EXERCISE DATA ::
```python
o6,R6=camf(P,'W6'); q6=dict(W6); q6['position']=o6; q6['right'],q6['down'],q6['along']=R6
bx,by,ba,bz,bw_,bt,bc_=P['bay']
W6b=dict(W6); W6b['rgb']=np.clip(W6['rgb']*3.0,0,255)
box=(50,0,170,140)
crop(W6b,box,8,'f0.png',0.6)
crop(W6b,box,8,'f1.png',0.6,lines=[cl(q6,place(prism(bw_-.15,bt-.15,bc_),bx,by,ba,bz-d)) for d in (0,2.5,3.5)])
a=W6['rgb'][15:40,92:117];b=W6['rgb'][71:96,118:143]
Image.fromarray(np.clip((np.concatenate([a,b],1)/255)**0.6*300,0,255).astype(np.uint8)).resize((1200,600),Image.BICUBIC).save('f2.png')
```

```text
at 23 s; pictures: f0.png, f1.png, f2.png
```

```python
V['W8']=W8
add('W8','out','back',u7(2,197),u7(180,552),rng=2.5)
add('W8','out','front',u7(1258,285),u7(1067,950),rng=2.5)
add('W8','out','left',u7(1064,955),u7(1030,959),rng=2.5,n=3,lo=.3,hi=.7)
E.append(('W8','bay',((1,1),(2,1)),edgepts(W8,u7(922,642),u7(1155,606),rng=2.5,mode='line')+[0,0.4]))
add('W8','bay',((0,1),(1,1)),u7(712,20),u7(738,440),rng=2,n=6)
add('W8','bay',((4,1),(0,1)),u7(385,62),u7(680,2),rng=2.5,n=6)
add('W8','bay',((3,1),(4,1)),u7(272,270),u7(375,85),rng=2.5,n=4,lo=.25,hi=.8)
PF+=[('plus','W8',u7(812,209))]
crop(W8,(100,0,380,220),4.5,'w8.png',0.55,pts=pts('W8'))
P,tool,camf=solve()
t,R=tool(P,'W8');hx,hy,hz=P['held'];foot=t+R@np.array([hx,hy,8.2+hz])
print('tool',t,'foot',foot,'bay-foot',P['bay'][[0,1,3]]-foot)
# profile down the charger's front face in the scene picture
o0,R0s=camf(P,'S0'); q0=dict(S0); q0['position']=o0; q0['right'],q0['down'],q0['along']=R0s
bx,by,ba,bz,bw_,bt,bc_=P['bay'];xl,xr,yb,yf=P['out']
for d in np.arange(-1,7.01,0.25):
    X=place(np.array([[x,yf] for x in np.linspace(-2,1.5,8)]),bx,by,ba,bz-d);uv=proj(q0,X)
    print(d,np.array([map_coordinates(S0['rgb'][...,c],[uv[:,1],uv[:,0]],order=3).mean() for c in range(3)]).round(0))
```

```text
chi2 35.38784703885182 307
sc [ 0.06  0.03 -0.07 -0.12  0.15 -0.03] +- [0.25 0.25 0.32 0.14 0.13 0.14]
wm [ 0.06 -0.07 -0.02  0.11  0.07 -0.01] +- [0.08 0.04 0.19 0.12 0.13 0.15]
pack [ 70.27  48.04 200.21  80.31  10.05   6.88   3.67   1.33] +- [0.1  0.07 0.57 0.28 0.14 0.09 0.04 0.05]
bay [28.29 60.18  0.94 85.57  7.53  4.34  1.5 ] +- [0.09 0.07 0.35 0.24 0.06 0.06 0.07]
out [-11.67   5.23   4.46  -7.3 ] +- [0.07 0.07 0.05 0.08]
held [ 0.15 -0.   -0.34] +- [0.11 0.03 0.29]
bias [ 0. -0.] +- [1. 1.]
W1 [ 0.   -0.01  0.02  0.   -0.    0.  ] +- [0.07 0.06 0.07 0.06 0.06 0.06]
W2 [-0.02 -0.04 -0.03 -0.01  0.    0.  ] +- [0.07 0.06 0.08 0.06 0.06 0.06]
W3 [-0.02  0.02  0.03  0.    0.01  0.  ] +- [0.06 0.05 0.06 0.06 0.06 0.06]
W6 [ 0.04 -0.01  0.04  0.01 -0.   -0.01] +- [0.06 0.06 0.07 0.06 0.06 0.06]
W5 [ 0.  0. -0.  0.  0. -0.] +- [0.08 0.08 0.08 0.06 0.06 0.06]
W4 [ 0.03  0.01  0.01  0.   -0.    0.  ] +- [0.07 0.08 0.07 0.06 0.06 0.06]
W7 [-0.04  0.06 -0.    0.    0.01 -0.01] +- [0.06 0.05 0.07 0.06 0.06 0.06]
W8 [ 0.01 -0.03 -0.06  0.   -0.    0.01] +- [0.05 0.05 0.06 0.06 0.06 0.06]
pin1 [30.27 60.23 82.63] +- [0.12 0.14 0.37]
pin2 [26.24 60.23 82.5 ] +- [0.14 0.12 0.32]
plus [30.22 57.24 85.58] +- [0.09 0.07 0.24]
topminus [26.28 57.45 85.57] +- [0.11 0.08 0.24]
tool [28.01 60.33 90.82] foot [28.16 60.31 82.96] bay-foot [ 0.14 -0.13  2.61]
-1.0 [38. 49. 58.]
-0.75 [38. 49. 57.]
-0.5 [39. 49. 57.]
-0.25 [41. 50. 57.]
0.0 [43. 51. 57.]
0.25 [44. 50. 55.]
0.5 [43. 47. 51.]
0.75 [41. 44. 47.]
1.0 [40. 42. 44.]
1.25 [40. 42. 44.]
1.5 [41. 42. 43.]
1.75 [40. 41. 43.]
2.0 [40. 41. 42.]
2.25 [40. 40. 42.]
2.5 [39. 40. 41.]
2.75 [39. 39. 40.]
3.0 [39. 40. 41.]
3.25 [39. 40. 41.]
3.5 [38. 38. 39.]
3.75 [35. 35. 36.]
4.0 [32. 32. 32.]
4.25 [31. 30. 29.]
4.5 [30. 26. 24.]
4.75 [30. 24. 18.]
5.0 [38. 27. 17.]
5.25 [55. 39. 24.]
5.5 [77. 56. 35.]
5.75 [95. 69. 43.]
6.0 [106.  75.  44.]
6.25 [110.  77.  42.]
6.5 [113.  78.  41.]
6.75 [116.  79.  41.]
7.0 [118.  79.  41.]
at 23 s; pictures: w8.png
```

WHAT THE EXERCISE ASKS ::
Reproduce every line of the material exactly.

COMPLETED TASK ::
```python
o6,R6=camf(P,'W6'); q6=dict(W6); q6['position']=o6; q6['right'],q6['down'],q6['along']=R6
bx,by,ba,bz,bw_,bt,bc_=P['bay']
W6b=dict(W6); W6b['rgb']=np.clip(W6['rgb']*3.0,0,255)
box=(50,0,170,140)
crop(W6b,box,8,'f0.png',0.6)
crop(W6b,box,8,'f1.png',0.6,lines=[cl(q6,place(prism(bw_-.15,bt-.15,bc_),bx,by,ba,bz-d)) for d in (0,2.5,3.5)])
a=W6['rgb'][15:40,92:117];b=W6['rgb'][71:96,118:143]
Image.fromarray(np.clip((np.concatenate([a,b],1)/255)**0.6*300,0,255).astype(np.uint8)).resize((1200,600),Image.BICUBIC).save('f2.png')
```

```text
at 23 s; pictures: f0.png, f1.png, f2.png
```

```python
V['W8']=W8
add('W8','out','back',u7(2,197),u7(180,552),rng=2.5)
add('W8','out','front',u7(1258,285),u7(1067,950),rng=2.5)
add('W8','out','left',u7(1064,955),u7(1030,959),rng=2.5,n=3,lo=.3,hi=.7)
E.append(('W8','bay',((1,1),(2,1)),edgepts(W8,u7(922,642),u7(1155,606),rng=2.5,mode='line')+[0,0.4]))
add('W8','bay',((0,1),(1,1)),u7(712,20),u7(738,440),rng=2,n=6)
add('W8','bay',((4,1),(0,1)),u7(385,62),u7(680,2),rng=2.5,n=6)
add('W8','bay',((3,1),(4,1)),u7(272,270),u7(375,85),rng=2.5,n=4,lo=.25,hi=.8)
PF+=[('plus','W8',u7(812,209))]
crop(W8,(100,0,380,220),4.5,'w8.png',0.55,pts=pts('W8'))
P,tool,camf=solve()
t,R=tool(P,'W8');hx,hy,hz=P['held'];foot=t+R@np.array([hx,hy,8.2+hz])
print('tool',t,'foot',foot,'bay-foot',P['bay'][[0,1,3]]-foot)
# profile down the charger's front face in the scene picture
o0,R0s=camf(P,'S0'); q0=dict(S0); q0['position']=o0; q0['right'],q0['down'],q0['along']=R0s
bx,by,ba,bz,bw_,bt,bc_=P['bay'];xl,xr,yb,yf=P['out']
for d in np.arange(-1,7.01,0.25):
    X=place(np.array([[x,yf] for x in np.linspace(-2,1.5,8)]),bx,by,ba,bz-d);uv=proj(q0,X)
    print(d,np.array([map_coordinates(S0['rgb'][...,c],[uv[:,1],uv[:,0]],order=3).mean() for c in range(3)]).round(0))
```

```text
chi2 35.38784703885182 307
sc [ 0.06  0.03 -0.07 -0.12  0.15 -0.03] +- [0.25 0.25 0.32 0.14 0.13 0.14]
wm [ 0.06 -0.07 -0.02  0.11  0.07 -0.01] +- [0.08 0.04 0.19 0.12 0.13 0.15]
pack [ 70.27  48.04 200.21  80.31  10.05   6.88   3.67   1.33] +- [0.1  0.07 0.57 0.28 0.14 0.09 0.04 0.05]
bay [28.29 60.18  0.94 85.57  7.53  4.34  1.5 ] +- [0.09 0.07 0.35 0.24 0.06 0.06 0.07]
out [-11.67   5.23   4.46  -7.3 ] +- [0.07 0.07 0.05 0.08]
held [ 0.15 -0.   -0.34] +- [0.11 0.03 0.29]
bias [ 0. -0.] +- [1. 1.]
W1 [ 0.   -0.01  0.02  0.   -0.    0.  ] +- [0.07 0.06 0.07 0.06 0.06 0.06]
W2 [-0.02 -0.04 -0.03 -0.01  0.    0.  ] +- [0.07 0.06 0.08 0.06 0.06 0.06]
W3 [-0.02  0.02  0.03  0.    0.01  0.  ] +- [0.06 0.05 0.06 0.06 0.06 0.06]
W6 [ 0.04 -0.01  0.04  0.01 -0.   -0.01] +- [0.06 0.06 0.07 0.06 0.06 0.06]
W5 [ 0.  0. -0.  0.  0. -0.] +- [0.08 0.08 0.08 0.06 0.06 0.06]
W4 [ 0.03  0.01  0.01  0.   -0.    0.  ] +- [0.07 0.08 0.07 0.06 0.06 0.06]
W7 [-0.04  0.06 -0.    0.    0.01 -0.01] +- [0.06 0.05 0.07 0.06 0.06 0.06]
W8 [ 0.01 -0.03 -0.06  0.   -0.    0.01] +- [0.05 0.05 0.06 0.06 0.06 0.06]
pin1 [30.27 60.23 82.63] +- [0.12 0.14 0.37]
pin2 [26.24 60.23 82.5 ] +- [0.14 0.12 0.32]
plus [30.22 57.24 85.58] +- [0.09 0.07 0.24]
topminus [26.28 57.45 85.57] +- [0.11 0.08 0.24]
tool [28.01 60.33 90.82] foot [28.16 60.31 82.96] bay-foot [ 0.14 -0.13  2.61]
-1.0 [38. 49. 58.]
-0.75 [38. 49. 57.]
-0.5 [39. 49. 57.]
-0.25 [41. 50. 57.]
0.0 [43. 51. 57.]
0.25 [44. 50. 55.]
0.5 [43. 47. 51.]
0.75 [41. 44. 47.]
1.0 [40. 42. 44.]
1.25 [40. 42. 44.]
1.5 [41. 42. 43.]
1.75 [40. 41. 43.]
2.0 [40. 41. 42.]
2.25 [40. 40. 42.]
2.5 [39. 40. 41.]
2.75 [39. 39. 40.]
3.0 [39. 40. 41.]
3.25 [39. 40. 41.]
3.5 [38. 38. 39.]
3.75 [35. 35. 36.]
4.0 [32. 32. 32.]
4.25 [31. 30. 29.]
4.5 [30. 26. 24.]
4.75 [30. 24. 18.]
5.0 [38. 27. 17.]
5.25 [55. 39. 24.]
5.5 [77. 56. 35.]
5.75 [95. 69. 43.]
6.0 [106.  75.  44.]
6.25 [110.  77.  42.]
6.5 [113.  78.  41.]
6.75 [116.  79.  41.]
7.0 [118.  79.  41.]
at 23 s; pictures: w8.png
```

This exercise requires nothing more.